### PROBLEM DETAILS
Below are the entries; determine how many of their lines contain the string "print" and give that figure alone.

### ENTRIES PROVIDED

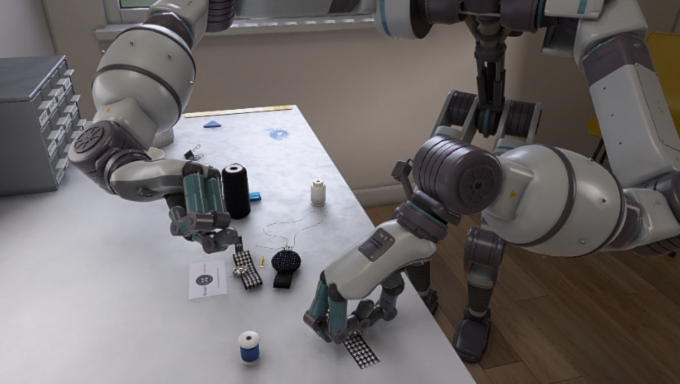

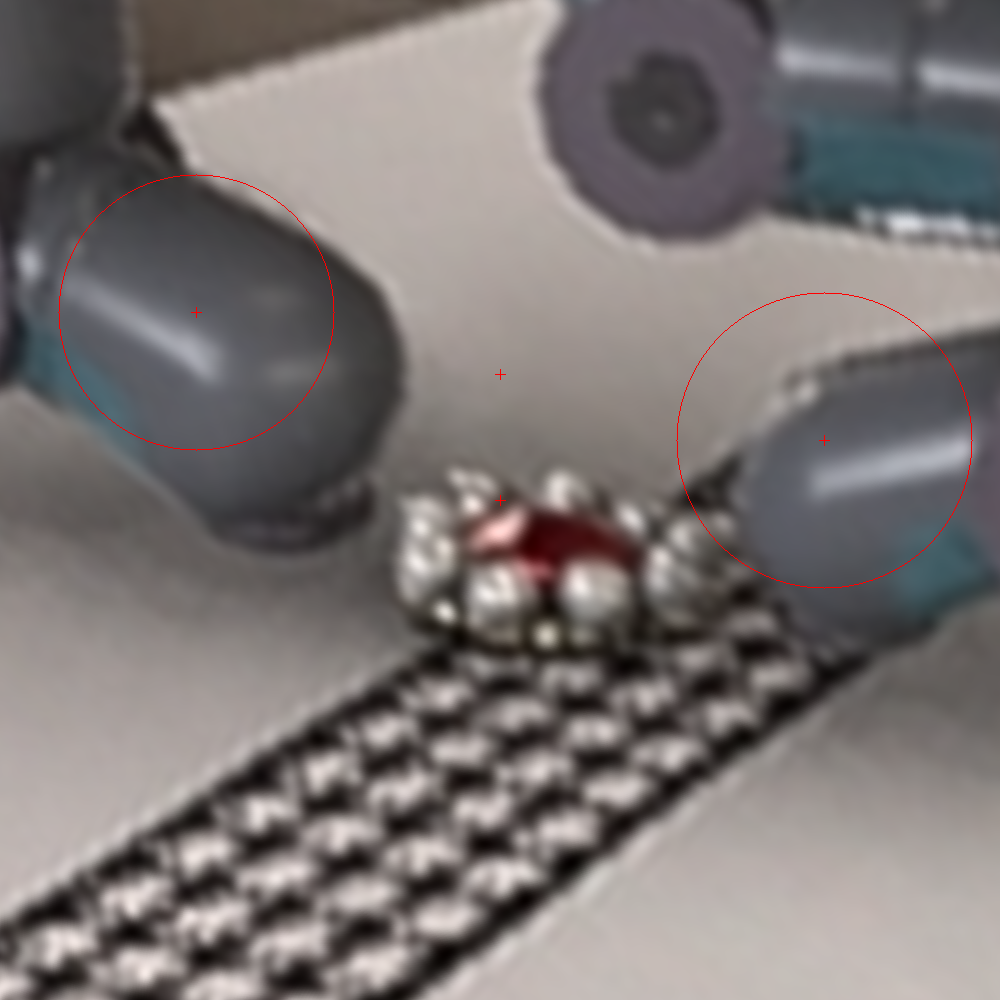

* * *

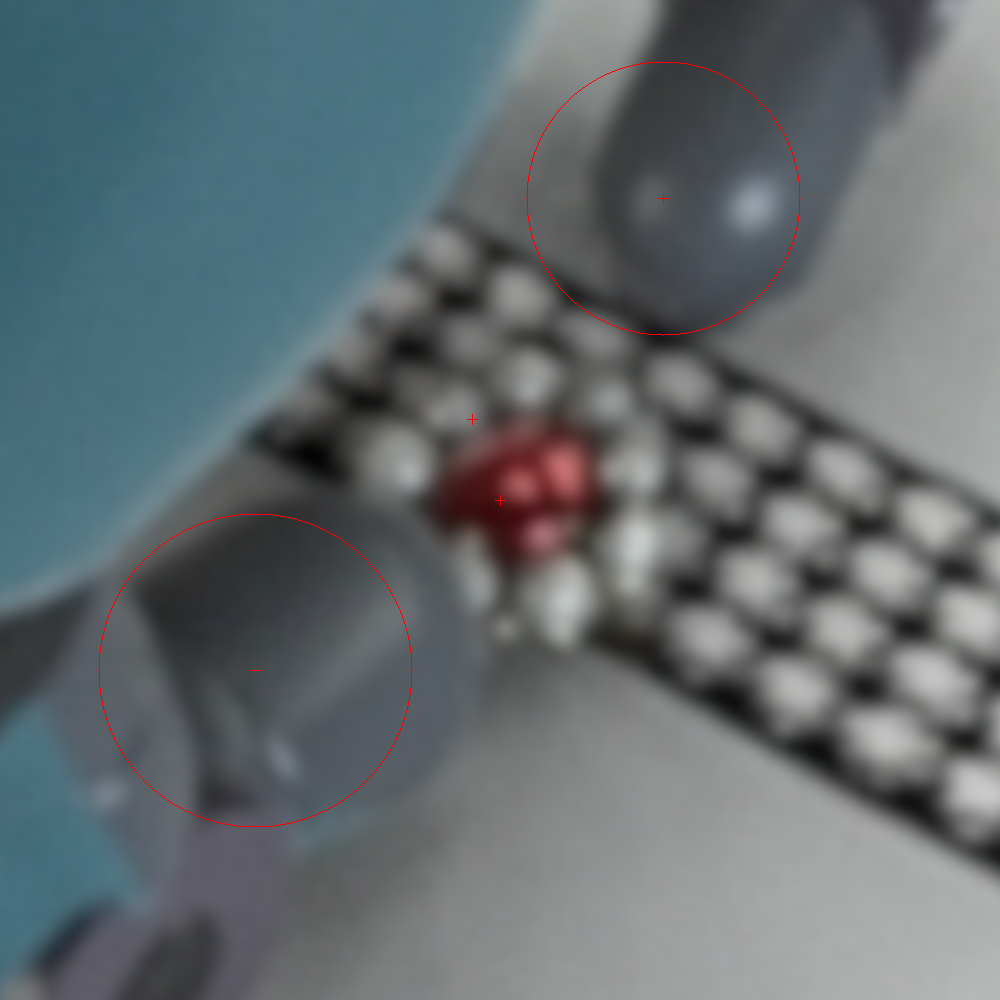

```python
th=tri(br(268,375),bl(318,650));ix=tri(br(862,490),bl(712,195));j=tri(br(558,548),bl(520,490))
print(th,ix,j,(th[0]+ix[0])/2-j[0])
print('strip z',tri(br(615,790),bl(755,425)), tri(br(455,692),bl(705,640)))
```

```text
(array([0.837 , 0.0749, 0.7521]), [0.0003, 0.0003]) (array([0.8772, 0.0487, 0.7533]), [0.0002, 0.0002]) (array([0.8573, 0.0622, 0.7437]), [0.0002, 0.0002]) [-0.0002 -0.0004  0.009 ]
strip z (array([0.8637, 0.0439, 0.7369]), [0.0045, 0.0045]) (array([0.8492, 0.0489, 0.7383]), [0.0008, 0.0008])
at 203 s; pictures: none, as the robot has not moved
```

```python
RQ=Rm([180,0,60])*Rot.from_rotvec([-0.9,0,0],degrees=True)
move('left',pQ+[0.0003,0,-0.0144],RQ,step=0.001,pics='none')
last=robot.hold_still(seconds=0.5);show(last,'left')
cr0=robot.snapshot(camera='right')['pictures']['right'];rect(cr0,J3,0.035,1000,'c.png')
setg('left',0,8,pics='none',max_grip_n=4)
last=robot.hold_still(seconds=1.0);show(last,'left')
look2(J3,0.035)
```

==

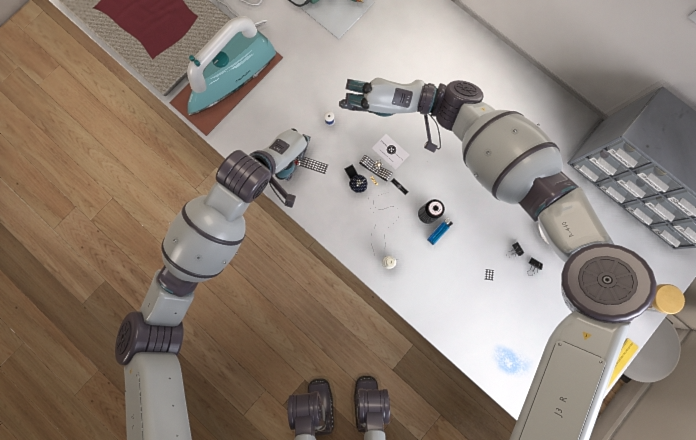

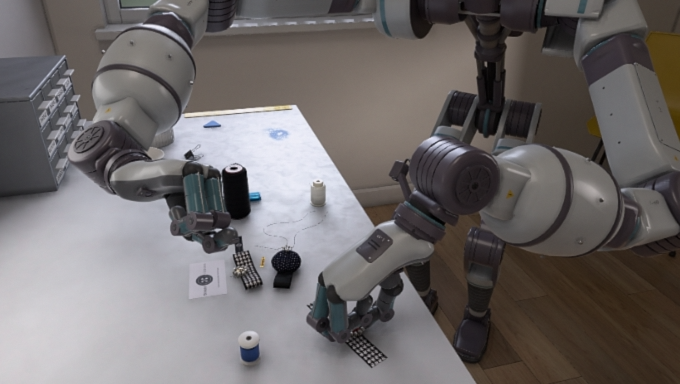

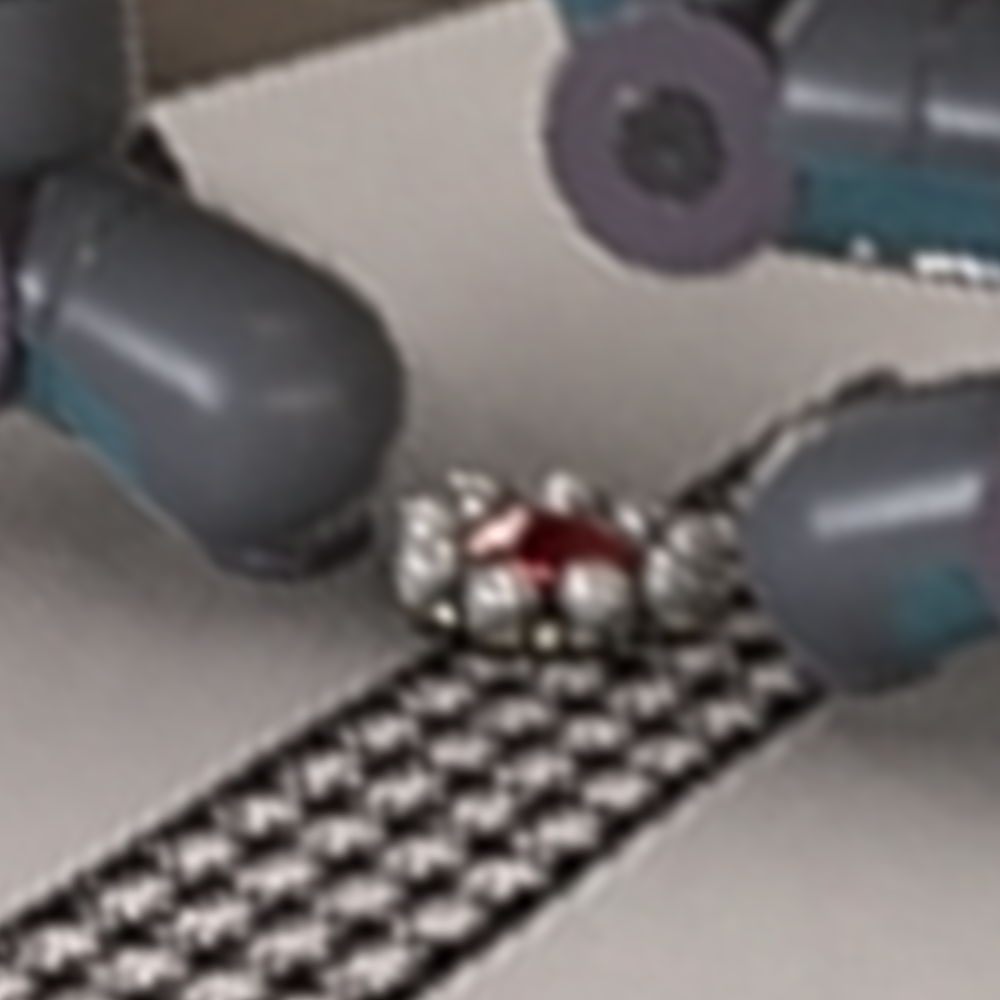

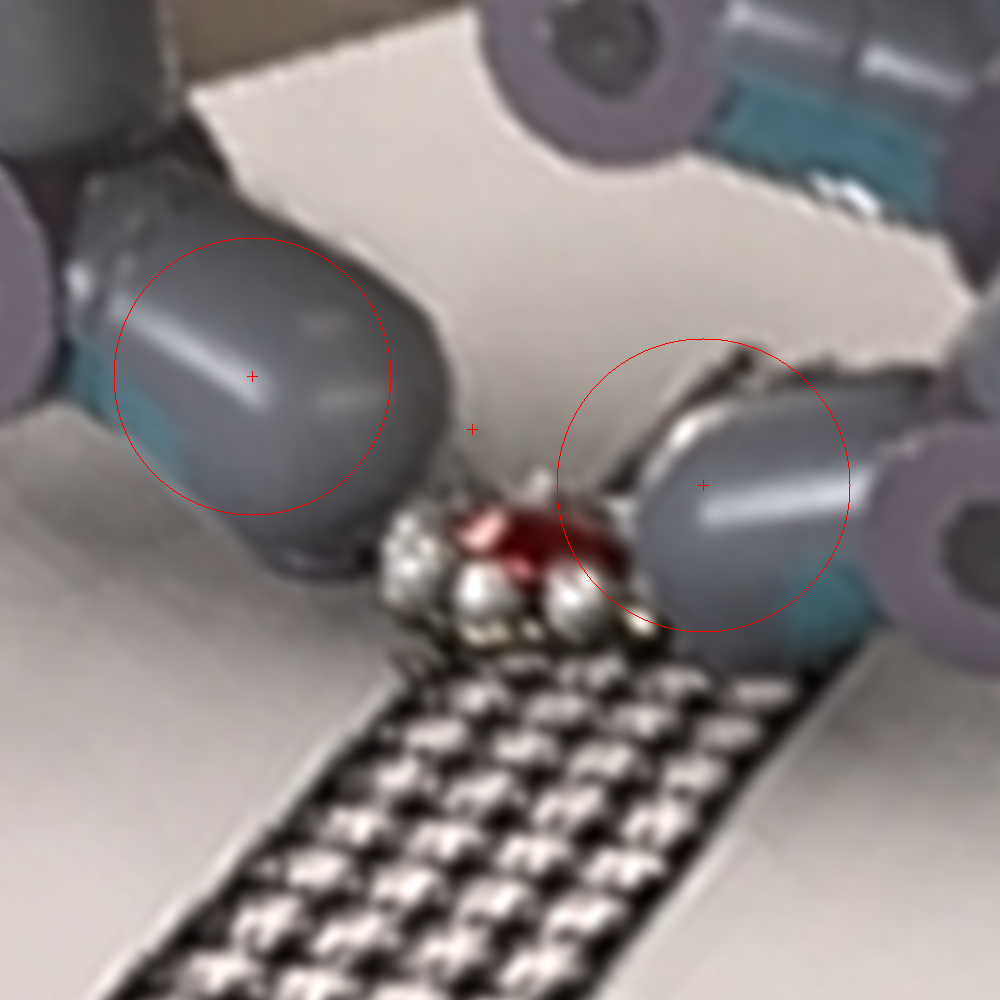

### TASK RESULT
2